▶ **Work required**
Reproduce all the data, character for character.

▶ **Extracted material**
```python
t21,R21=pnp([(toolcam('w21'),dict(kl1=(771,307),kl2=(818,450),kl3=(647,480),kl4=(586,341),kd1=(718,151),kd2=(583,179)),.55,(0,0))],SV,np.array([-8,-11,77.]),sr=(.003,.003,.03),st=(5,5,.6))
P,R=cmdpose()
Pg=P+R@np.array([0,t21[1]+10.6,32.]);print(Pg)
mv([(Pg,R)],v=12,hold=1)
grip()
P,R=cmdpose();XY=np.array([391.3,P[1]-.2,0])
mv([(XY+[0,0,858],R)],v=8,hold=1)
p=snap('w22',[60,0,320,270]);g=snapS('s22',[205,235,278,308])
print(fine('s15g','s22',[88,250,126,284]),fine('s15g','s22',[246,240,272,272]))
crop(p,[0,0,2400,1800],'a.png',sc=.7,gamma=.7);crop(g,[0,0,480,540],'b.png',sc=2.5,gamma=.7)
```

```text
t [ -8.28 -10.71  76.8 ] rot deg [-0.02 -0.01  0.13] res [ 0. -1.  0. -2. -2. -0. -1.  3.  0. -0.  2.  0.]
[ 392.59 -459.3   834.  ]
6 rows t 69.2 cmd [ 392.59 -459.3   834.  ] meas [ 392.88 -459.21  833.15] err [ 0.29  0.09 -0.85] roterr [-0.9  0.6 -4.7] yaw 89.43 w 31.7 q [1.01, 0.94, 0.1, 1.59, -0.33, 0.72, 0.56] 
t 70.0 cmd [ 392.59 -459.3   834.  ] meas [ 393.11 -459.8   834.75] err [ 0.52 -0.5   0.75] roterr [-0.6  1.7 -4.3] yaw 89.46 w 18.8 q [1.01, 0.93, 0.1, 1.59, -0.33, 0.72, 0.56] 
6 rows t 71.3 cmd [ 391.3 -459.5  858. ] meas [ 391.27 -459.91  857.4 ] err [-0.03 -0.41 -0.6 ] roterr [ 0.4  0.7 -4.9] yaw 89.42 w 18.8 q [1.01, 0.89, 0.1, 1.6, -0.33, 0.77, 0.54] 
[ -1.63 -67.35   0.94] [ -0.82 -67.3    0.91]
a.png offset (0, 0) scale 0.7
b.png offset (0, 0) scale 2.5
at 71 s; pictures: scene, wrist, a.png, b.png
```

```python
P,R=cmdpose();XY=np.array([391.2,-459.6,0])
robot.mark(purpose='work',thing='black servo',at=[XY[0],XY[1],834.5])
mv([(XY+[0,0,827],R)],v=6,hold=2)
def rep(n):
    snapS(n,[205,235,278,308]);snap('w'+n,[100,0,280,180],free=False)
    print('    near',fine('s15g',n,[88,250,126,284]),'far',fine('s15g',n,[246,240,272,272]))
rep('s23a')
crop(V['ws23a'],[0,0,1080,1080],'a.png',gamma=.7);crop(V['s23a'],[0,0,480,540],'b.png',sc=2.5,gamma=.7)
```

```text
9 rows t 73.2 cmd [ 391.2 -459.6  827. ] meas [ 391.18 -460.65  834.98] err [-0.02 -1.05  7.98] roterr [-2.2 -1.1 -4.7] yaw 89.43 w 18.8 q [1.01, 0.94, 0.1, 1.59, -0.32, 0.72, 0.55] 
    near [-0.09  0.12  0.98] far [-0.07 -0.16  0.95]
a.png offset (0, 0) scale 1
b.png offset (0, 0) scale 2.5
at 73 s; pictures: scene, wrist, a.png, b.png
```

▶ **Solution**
```python
t21,R21=pnp([(toolcam('w21'),dict(kl1=(771,307),kl2=(818,450),kl3=(647,480),kl4=(586,341),kd1=(718,151),kd2=(583,179)),.55,(0,0))],SV,np.array([-8,-11,77.]),sr=(.003,.003,.03),st=(5,5,.6))
P,R=cmdpose()
Pg=P+R@np.array([0,t21[1]+10.6,32.]);print(Pg)
mv([(Pg,R)],v=12,hold=1)
grip()
P,R=cmdpose();XY=np.array([391.3,P[1]-.2,0])
mv([(XY+[0,0,858],R)],v=8,hold=1)
p=snap('w22',[60,0,320,270]);g=snapS('s22',[205,235,278,308])
print(fine('s15g','s22',[88,250,126,284]),fine('s15g','s22',[246,240,272,272]))
crop(p,[0,0,2400,1800],'a.png',sc=.7,gamma=.7);crop(g,[0,0,480,540],'b.png',sc=2.5,gamma=.7)
```

```text
t [ -8.28 -10.71  76.8 ] rot deg [-0.02 -0.01  0.13] res [ 0. -1.  0. -2. -2. -0. -1.  3.  0. -0.  2.  0.]
[ 392.59 -459.3   834.  ]
6 rows t 69.2 cmd [ 392.59 -459.3   834.  ] meas [ 392.88 -459.21  833.15] err [ 0.29  0.09 -0.85] roterr [-0.9  0.6 -4.7] yaw 89.43 w 31.7 q [1.01, 0.94, 0.1, 1.59, -0.33, 0.72, 0.56] 
t 70.0 cmd [ 392.59 -459.3   834.  ] meas [ 393.11 -459.8   834.75] err [ 0.52 -0.5   0.75] roterr [-0.6  1.7 -4.3] yaw 89.46 w 18.8 q [1.01, 0.93, 0.1, 1.59, -0.33, 0.72, 0.56] 
6 rows t 71.3 cmd [ 391.3 -459.5  858. ] meas [ 391.27 -459.91  857.4 ] err [-0.03 -0.41 -0.6 ] roterr [ 0.4  0.7 -4.9] yaw 89.42 w 18.8 q [1.01, 0.89, 0.1, 1.6, -0.33, 0.77, 0.54] 
[ -1.63 -67.35   0.94] [ -0.82 -67.3    0.91]
a.png offset (0, 0) scale 0.7
b.png offset (0, 0) scale 2.5
at 71 s; pictures: scene, wrist, a.png, b.png
```

```python
P,R=cmdpose();XY=np.array([391.2,-459.6,0])
robot.mark(purpose='work',thing='black servo',at=[XY[0],XY[1],834.5])
mv([(XY+[0,0,827],R)],v=6,hold=2)
def rep(n):
    snapS(n,[205,235,278,308]);snap('w'+n,[100,0,280,180],free=False)
    print('    near',fine('s15g',n,[88,250,126,284]),'far',fine('s15g',n,[246,240,272,272]))
rep('s23a')
crop(V['ws23a'],[0,0,1080,1080],'a.png',gamma=.7);crop(V['s23a'],[0,0,480,540],'b.png',sc=2.5,gamma=.7)
```

```text
9 rows t 73.2 cmd [ 391.2 -459.6  827. ] meas [ 391.18 -460.65  834.98] err [-0.02 -1.05  7.98] roterr [-2.2 -1.1 -4.7] yaw 89.43 w 18.8 q [1.01, 0.94, 0.1, 1.59, -0.32, 0.72, 0.55] 
    near [-0.09  0.12  0.98] far [-0.07 -0.16  0.95]
a.png offset (0, 0) scale 1
b.png offset (0, 0) scale 2.5
at 73 s; pictures: scene, wrist, a.png, b.png
```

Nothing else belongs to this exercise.